WHEN raging storms whip across the land, accompanied by violent gales that uproot trees, tear the roofs from houses, and turn a trim countryside into a scene of desolation, there could probably be no safer refuge than the interior of a novel hurricane house designed by Edwin A. Koch, New York City architect. Streamline in the form of a mammoth teardrop, this amazing dwelling would revolve automatically to face into the oncoming storm, meeting it like the wing of an airplane and passing it smoothly around its curving sides toward its pointed tip.

Although planned for areas subject to periodic winds of gale force, the unique home has other unusual features that adapt it to luxurious living in any climate. Constructed of light steel channels and I-beam sections bolted together, the house has insulated walls faced on the exterior with semiflexible waterproof plywood. The entire structure rests on flanged wheels similar in construction to those found on a highway or railroad drawbridge. These run on three separate circular tracks: an inner track twelve feet in diameter, a second, placed just below the exterior walls, measuring thirty-one feet in diameter, and an outside, sixty-eight foot track for a wheel located at the pointed tip of the dwelling and cleverly concealed by an indoor living-room flower-bed.

A cantilevered floor covered with boiler plate extends beyond the outside walls for a distance of four feet to prevent driving rains from beating into the pit below the house, and to form an apron for the garage, a platform for the entrance doorways, and a ledge for flower boxes. Electricity enters the building through the inner track, while the water-supply and sewage pipes come in underground at the axis on which the house turns, swivel joints being provided to connect the stationary exterior pipes with those which are attached to the dwelling.

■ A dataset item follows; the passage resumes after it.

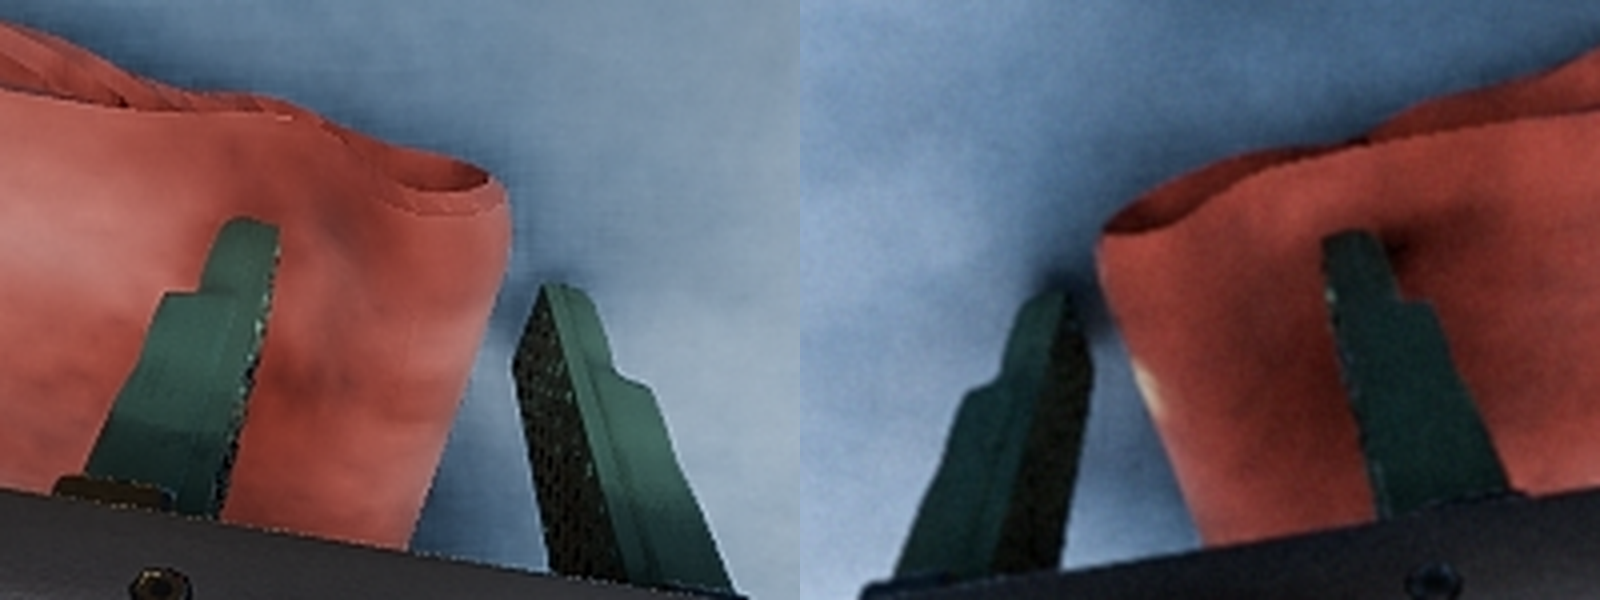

Inside the house, the first floor provides an entrance hall, a triangular living room with a built-in dining section on one side and a built-in library nook on the other, a kitchen, laundry, heater room, and a garage having space for a workbench and a trapdoor that provides access to the piping, wiring, and track mechanisms in the foundation pit below. Upstairs there are three large bedrooms, two baths, and a spacious open sun deck. Garage doors, and most of the broad expanse of glass windows, slide into the walls.

Merely by selecting the desired push button on a central control board, the entire house may be rotated to face rooms toward or away from the sun or to point bedroom windows toward a cooling breeze.

9 Comments »

  1. it really sucks though when your house lands on the bankrupt wedge

    Comment by simone — April 18, 2008 @ 1:28 am

  2. That would be a vomit comit in Alberta.

    Comment by Blurgle — April 18, 2008 @ 1:31 am

  3. That’ll work

    Comment by HairyFriend — April 18, 2008 @ 2:57 am

  4. Did anyone notice that in this Post-Apocalypse after hurricane world, there is a caveman fighting with a dog over a bone?

    Comment by e-ville genius — April 18, 2008 @ 8:35 am

  5. e-ville genius » Wow, good catch!

    Comment by Charlie — April 18, 2008 @ 9:24 am

  6. I notice that the freshwater pipe is surrounded by the wastewater pipe. I sure hope the seal holds.

    Comment by Ernie — April 18, 2008 @ 5:23 pm

  7. ok, so no one got that i was trying to make a wheel of fortune reference

    Comment by jinxdefenestrated — April 18, 2008 @ 5:48 pm

  8. Also, the pointy end overhangs INTO the circular driveway just enough that it’ll hit the car.

    Comment by nlpnt — April 18, 2008 @ 6:26 pm

  9. I wonder how many RPM it can get at full speed.